March 30, 2022 at 3:00 PM - 4:00 PM
*This will be a HYBRID Event with in-person attendance in Levine 512 and Virtual attendance via Zoom
Balancing performance and safety are crucial to deploying autonomous vehicles in multi-agent environments. In particular, autonomous racing is a domain that penalizes safe but conservative policies, highlighting the need for robust, adaptive strategies. Current approaches either make simplifying assumptions about other agents or lack robust mechanisms for online adaptation. In this talk we will explore research themes on perception, planning and control at the limits of performance. We explore (1) How to build the most efficient autonomous racecar with Multi-domain optimization across vehicle design, planning and control; (2) How to generate the most competitive agents who dynamically balance safety and assertiveness by using distributionally robust online adaptation; We realize all our research in the https://f1tenth.org autonomous racecar platform that is 10th the size, but 10x the fun!

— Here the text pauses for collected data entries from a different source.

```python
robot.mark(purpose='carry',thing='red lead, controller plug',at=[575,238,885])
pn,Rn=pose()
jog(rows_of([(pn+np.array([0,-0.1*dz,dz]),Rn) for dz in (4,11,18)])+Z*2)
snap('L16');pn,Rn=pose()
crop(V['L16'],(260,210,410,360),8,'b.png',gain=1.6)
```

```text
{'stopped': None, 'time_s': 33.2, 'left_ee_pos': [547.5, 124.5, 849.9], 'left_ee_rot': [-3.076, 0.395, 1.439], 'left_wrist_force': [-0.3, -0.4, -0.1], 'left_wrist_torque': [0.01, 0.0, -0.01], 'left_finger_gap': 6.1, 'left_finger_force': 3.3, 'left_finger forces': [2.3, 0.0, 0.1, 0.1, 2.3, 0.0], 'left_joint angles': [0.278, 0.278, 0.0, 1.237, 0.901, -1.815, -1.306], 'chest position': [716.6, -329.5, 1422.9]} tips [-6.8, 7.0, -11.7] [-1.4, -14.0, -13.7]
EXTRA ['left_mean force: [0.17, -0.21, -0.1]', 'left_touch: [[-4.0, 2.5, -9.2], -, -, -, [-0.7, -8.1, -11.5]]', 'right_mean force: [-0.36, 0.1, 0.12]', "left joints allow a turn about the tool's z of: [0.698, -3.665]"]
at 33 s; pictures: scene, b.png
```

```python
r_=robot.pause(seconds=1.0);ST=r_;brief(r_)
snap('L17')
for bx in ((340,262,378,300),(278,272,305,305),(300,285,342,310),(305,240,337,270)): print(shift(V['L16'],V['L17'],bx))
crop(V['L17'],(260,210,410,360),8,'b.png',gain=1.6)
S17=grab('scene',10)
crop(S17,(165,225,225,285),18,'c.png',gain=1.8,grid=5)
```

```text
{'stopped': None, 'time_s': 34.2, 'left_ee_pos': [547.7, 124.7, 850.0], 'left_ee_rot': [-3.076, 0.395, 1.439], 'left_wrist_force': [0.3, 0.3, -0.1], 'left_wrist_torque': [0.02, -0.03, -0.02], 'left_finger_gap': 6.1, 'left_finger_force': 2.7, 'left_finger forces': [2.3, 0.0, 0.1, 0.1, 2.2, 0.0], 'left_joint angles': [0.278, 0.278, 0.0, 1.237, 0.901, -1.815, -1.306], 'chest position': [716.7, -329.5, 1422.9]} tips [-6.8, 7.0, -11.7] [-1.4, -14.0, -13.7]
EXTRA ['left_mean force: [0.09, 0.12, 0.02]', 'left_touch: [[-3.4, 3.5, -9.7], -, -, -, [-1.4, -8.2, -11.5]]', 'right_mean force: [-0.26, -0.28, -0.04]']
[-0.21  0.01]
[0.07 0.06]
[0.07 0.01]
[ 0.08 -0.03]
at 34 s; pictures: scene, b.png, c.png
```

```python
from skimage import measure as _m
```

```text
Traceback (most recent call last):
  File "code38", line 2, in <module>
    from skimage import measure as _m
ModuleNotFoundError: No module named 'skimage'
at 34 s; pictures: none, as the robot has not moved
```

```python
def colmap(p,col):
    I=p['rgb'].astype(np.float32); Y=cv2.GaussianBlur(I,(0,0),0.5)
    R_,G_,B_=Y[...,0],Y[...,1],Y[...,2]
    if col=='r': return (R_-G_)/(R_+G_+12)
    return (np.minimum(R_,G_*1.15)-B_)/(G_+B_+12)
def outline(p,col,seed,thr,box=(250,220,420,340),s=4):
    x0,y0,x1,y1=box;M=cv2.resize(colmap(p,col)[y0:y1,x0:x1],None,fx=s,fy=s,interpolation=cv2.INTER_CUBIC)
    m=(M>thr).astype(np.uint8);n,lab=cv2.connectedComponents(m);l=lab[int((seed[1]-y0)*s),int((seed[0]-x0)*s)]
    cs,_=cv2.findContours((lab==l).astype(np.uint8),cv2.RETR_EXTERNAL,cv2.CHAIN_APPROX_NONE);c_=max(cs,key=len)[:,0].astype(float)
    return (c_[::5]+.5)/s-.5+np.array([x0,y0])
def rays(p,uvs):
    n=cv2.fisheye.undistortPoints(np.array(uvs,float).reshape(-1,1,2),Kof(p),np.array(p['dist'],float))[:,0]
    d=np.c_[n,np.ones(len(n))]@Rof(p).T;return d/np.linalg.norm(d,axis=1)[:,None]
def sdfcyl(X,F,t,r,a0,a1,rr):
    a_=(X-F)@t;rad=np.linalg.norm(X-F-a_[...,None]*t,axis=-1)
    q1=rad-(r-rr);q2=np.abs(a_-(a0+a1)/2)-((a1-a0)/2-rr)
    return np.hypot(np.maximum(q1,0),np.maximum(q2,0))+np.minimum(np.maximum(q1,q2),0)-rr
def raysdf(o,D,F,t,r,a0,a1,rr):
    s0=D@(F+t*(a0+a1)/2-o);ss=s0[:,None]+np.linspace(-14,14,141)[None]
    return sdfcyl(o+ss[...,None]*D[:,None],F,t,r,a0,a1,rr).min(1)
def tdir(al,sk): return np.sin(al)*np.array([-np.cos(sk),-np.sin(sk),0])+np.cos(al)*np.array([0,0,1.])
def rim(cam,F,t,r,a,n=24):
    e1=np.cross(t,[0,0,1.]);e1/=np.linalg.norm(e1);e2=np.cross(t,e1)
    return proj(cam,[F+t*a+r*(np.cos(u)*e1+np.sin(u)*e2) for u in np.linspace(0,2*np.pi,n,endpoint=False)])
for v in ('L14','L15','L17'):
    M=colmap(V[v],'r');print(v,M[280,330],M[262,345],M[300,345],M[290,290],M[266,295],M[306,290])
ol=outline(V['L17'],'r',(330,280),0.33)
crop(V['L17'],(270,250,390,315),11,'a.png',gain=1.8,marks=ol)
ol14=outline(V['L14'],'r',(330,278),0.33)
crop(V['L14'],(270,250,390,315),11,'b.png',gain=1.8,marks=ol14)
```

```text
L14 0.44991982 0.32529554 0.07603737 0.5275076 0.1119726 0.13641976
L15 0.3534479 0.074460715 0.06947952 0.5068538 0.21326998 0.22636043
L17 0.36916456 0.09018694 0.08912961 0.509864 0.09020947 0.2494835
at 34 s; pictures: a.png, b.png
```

The main take away from this talk is how you can get involved in very exciting research on safe autonomous systems. I will also present projects on AV Bus and AV Gokart that we are doing in the Autoware Center of Excellence for Autonomous Driving at Pennovation.
Rahul Mangharam
University of Pennsylvania
Rahul’s builds safe autonomous systems at the intersection of formal methods, machine learning and controls. He applies his work to safety-critical autonomous vehicles, urban air mobility, life-critical medical devices, IoT4Agriculture, and AI Co-designers for complex systems. He is the Penn Director for the Department of Transportation’s $14MM Mobility21 National University Transportation Center which focuses on technologies for safe and efficient movement of people and goods. Rahul received the 2016 US Presidential Early Career Award (PECASE) from President Obama for his work on Life-Critical Systems. He also received the 2016 Department of Energy’s CleanTech Prize (Regional), the 2014 IEEE Benjamin Franklin Key Award, 2013 NSF CAREER Award, 2012 Intel Early Faculty Career Award and was selected by the National Academy of Engineering for the 2012 and 2017 US Frontiers of Engineering. He has won several ACM and IEEE best paper awards in Cyber-Physical Systems, controls, machine learning, and education.